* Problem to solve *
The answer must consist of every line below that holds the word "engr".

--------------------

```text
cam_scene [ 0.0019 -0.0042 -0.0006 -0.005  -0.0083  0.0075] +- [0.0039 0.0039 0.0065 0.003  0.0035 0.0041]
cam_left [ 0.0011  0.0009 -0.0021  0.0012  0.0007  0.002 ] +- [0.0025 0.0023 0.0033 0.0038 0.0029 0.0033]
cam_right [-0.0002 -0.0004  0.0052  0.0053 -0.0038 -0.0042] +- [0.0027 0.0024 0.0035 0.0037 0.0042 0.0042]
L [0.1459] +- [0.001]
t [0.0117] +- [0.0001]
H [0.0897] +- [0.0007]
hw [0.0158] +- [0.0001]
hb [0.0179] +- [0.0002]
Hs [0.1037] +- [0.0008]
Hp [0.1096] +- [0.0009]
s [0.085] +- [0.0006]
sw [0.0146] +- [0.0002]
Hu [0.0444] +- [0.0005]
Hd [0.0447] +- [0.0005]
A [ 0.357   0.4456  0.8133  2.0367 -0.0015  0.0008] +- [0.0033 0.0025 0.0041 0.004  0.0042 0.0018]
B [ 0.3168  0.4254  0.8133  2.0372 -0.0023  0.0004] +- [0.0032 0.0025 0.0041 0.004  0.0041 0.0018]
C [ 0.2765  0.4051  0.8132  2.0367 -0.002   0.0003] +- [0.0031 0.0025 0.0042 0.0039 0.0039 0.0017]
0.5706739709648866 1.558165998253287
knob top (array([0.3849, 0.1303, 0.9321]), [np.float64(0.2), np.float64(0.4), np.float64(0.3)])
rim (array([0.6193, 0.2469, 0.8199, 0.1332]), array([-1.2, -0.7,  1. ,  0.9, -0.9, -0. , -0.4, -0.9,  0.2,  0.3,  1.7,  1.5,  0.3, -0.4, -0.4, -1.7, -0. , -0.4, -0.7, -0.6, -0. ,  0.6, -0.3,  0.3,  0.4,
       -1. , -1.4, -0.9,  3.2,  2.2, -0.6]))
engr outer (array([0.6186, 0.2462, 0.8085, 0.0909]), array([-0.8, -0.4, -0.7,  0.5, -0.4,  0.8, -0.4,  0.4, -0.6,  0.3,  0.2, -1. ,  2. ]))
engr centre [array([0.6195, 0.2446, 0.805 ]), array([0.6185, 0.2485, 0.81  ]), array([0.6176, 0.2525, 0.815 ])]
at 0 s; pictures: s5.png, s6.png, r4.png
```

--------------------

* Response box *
engr outer (array([0.6186, 0.2462, 0.8085, 0.0909]), array([-0.8, -0.4, -0.7,  0.5, -0.4,  0.8, -0.4,  0.4, -0.6,  0.3,  0.2, -1. ,  2. ]))
engr centre [array([0.6195, 0.2446, 0.805 ]), array([0.6185, 0.2485, 0.81  ]), array([0.6176, 0.2525, 0.815 ])]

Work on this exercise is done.